Dan Fannon; Analyst; Jefferies & Company Inc.

Bruce Monrad; Analyst; Northeast Investors Trust

Presentation

Operator

Good morning, and welcome to the Icahn Enterprises LP fourth-quarter 2023 earnings conference call with Jesse Lynn, General Counsel; Andrew Teno, President and Chief Executive Officer; Ted Papapostolou, Chief Financial Officer; and Robert Flint, Chief Accounting Officer.
I would now like to hand the conference over to Jesse Lynn, who will read the opening statement.

Jesse Lynn

Thank you, operator.
The Private Securities Litigation Reform Act of 1995 provides a Safe Harbor for forward-looking statements. We make of this presentation, including statements regarding our future performance and plans for our businesses and potential acquisitions. Forward-looking statements may be identified by words such as expects, anticipates, intends, plans, believes, seeks, estimates, will, or words of similar meaning and include, but are not limited to, statements about expected future business and financial performance of Icahn Enterprises L.P. and its subsidiaries.
Actual events, results and outcomes may differ materially from our expectations due to a variety of known and unknown risks, uncertainties and other factors that are discussed in our filings with the Securities and Exchange Commission, including economic, competitive, legal and other factors. Accordingly, there is no assurance that our expectations will be realized. We assume no obligation to update or revise any forward-looking statements should circumstances change kept as otherwise required by law.
This presentation also includes certain non-GAAP financial measures, including adjusted EBITDA, a reconciliation of such non-GAAP financial measures can be found in event's presentation. We also present indicative net asset value. Indicative net asset value includes among other things, changes in the fair value of certain subsidiaries, which are not included our GAAP earnings. All net income and EBITDA amounts, we will discuss our attributable to Icahn Enterprises unless otherwise specified.
I'll now turn it over to Andrew Teno, our Chief Executive Officer.

Andrew Teno

Thank you, Jesse. Let me first say, I am honored to take on my new role as CEO. Karl, IEP, and our activism strategy have established an important place in corporate America, and I'm excited to get to work. So today, I'll provide a brief overview of Q4 results and then we will be available for questions.
The fourth-quarter net loss was $139 million, an improvement of $116 million over Q4 '22. Fourth quarter adjusted EBITDA was $9 million, an increase of $84 million compared to Q4 '22 . Our controlled operating companies have performed well. CBI has benefited from strong crack spreads, good operating utilization, reduced rent costs, and it has authorized a $0.50 dividend per share.
Our automotive segment has posted strong year-over-year performance. David Willis is now leading the day-to-day operations at Pep Boys, and we see the potential for significant long-term value creation, both through margin improvement and reinvigorating the top line.
In the investment segment this quarter, the funds had a negative return of 4.1%, primarily driven by broad market shorts.
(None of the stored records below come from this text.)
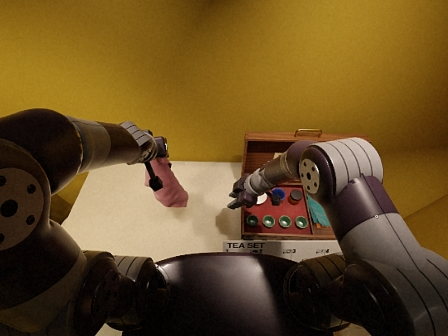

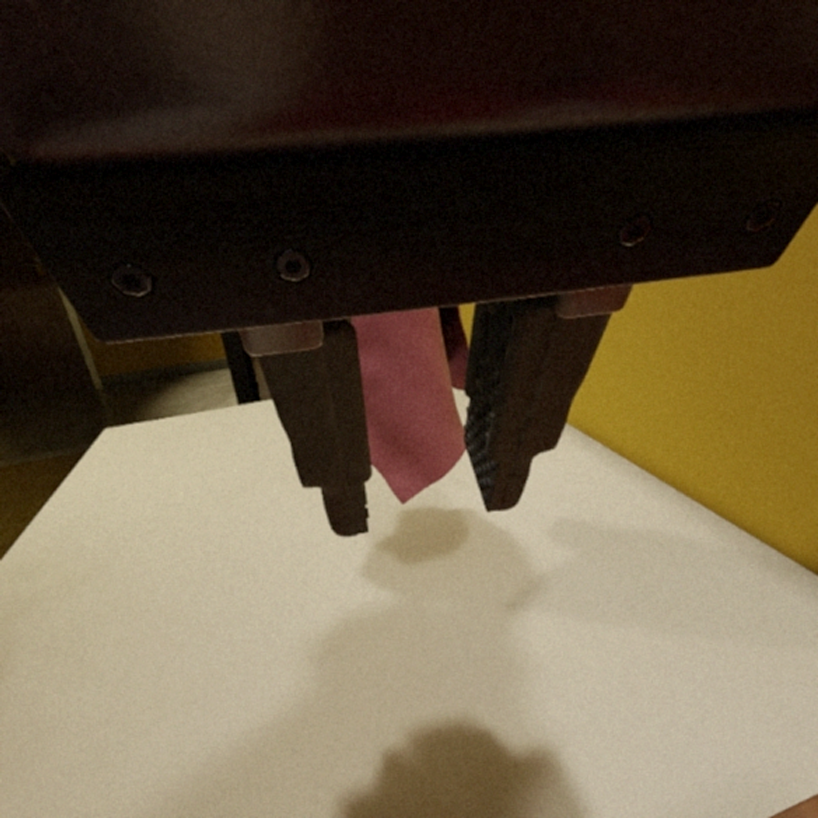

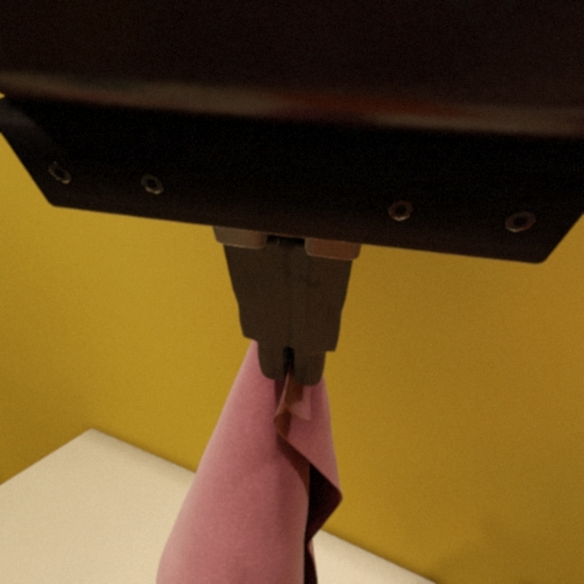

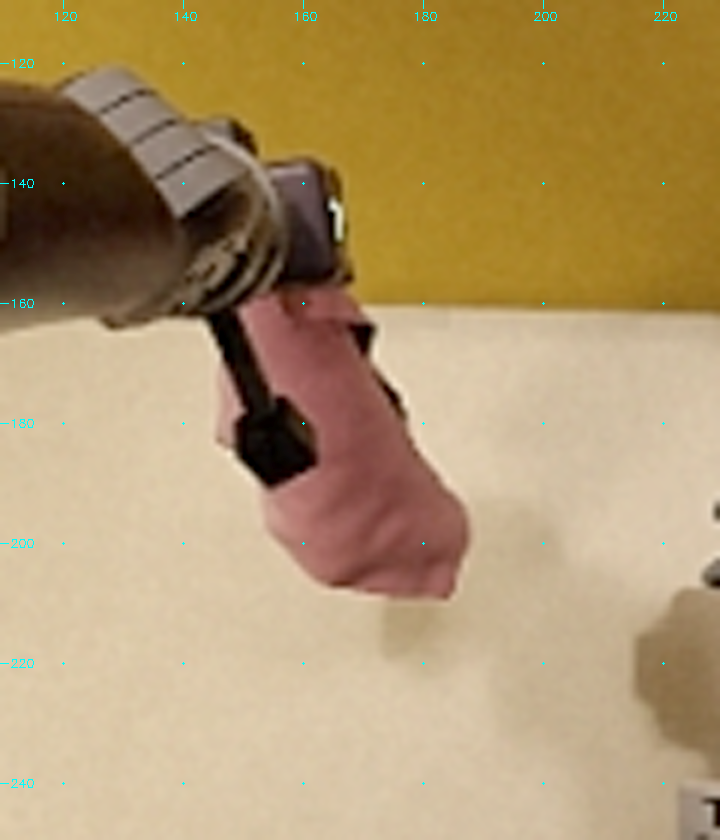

Our headline net short exposure of 36% is approximately 6% we adjust for the energy hedge s. This compares to approximately 34% as of the prior year end excluding the energy hedges. The indicative net asset value ended the quarter at $4.8 billion.
Additionally, the Board approved a $1 quarterly distribution per depository unit, which is consistent with the last quarter.
With that, let me turn it over to Ted for a detailed discussion of all of our segments.

Ted Papapostolou

Thank you, Andrew. I'll begin by reviewing the performance of our segments and comment on the strength of our balance sheet.
Turning to our investment segment, the funds had a negative return of 4.1% for the quarter. Long and other positions had a positive performance attribution of 2.4%, while short positions had a negative performance attribution of 6.5%. During the quarter, the segment made a pro rata distribution of $400 million, of which the holding company received its portion of $242 million.
The holindg company's interest in the funds was approximately $3.2 billion as of quarter end.
Turning to our energy segment. In Q4 '23, adjusted EBITDA was $120 million as compared to $168 million in Q4 '22. Q4 '23 refining margin per throughput barrel was $15.1 compared to $17.14 in the prior year quarter. This decrease was driven by weaker crack spreads and unfavorable inventory valuations that were offset in part by favorable derivative and related impacts.
Q4 '23 average realized gate prices for UAN decreased by 47% to $241 per ton, and ammonia decreased by 52% to $461 per ton when compared to the prior year quarter. CVI declared a fourth quarter cash dividend of $0.50 per share.
Now to our automotive segment. As we previously discussed, the segment has undergone significant change due to the deconsolidation of Auto Plus in January of '23. The segment results throughout '23 are made up primarily of automotive service operations as compared to '22, which also included the aftermarket piece parts operations of Auto Plus.
Q4 '23, automotive service revenues were down $15 million compared to Q4 '22, driven by store closures and lower car count. Adjusted EBITDA was $28 million for the quarter, a $71 million improvement as compared to Q4 '22, mainly due to the exit of the Auto Plus aftermarket parts business.
Now turning to our real estate segment. Q4 '23 net sales and other revenues increased by $8 million and adjusted EBITDA increased by $3 million compared to the prior year quarter, primarily driven by the sale of single-family homes.
Now onto our other operating segments. Food packaging's adjusted EBITDA was flat for Q4 '23 as compared to the prior year. Quarter-over-quarter comparison was positively impacted by pricing initiatives and lower distribution costs, which was offset by lower sales volume.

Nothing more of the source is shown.